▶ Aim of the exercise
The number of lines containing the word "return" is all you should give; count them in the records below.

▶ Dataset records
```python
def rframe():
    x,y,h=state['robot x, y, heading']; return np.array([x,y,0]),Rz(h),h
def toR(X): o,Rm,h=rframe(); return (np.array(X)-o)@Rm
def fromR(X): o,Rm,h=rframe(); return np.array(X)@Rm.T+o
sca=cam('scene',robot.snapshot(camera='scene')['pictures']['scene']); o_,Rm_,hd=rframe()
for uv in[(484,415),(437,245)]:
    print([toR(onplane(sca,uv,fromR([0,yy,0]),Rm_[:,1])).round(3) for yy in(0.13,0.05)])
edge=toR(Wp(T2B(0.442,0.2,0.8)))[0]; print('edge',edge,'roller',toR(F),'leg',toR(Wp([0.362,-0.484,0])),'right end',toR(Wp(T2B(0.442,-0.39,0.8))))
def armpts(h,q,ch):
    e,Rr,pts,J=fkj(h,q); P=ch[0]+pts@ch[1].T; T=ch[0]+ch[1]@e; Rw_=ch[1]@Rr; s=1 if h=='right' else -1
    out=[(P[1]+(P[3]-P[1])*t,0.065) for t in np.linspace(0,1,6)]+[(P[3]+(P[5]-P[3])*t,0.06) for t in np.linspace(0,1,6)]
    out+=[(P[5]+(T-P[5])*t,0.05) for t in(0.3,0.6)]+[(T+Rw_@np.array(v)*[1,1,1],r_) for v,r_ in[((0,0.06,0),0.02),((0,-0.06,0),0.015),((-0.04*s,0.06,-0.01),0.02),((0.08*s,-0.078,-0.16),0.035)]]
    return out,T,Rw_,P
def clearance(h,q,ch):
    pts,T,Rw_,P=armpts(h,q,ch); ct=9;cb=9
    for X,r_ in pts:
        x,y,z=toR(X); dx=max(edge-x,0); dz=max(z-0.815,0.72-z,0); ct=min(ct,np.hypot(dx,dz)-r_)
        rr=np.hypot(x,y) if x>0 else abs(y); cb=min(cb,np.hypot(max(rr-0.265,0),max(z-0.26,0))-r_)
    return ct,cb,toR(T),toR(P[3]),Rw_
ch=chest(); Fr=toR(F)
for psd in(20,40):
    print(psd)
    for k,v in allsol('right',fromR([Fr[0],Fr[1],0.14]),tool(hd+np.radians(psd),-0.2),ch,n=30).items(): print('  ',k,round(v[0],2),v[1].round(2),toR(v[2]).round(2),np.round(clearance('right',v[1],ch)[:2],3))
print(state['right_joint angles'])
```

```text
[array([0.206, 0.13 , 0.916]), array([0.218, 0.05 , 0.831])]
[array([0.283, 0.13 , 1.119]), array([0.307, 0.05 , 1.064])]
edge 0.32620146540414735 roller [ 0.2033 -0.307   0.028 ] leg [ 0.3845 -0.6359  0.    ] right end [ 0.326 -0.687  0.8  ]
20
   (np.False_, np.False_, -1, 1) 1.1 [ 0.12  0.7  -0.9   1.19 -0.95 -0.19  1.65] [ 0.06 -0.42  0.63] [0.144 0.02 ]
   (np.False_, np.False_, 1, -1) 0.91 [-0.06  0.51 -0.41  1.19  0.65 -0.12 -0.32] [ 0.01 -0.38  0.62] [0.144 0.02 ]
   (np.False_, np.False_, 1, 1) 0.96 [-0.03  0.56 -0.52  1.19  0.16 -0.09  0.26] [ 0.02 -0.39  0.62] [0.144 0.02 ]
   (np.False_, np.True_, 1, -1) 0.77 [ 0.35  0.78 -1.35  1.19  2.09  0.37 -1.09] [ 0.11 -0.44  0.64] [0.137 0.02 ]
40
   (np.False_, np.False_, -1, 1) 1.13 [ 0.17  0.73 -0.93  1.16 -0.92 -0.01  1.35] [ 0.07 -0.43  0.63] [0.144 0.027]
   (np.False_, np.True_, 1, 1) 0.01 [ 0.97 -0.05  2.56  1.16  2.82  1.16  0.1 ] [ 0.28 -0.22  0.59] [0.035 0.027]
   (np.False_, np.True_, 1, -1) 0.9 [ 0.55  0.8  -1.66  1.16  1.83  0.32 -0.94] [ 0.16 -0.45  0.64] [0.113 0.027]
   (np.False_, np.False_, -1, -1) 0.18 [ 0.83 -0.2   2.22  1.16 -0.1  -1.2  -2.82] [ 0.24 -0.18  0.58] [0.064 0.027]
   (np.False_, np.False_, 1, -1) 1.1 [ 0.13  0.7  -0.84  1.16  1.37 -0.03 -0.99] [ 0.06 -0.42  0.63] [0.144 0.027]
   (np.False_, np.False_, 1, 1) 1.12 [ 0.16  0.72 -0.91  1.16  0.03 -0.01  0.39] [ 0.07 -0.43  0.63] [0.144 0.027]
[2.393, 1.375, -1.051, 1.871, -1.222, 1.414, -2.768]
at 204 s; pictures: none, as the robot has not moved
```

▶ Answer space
5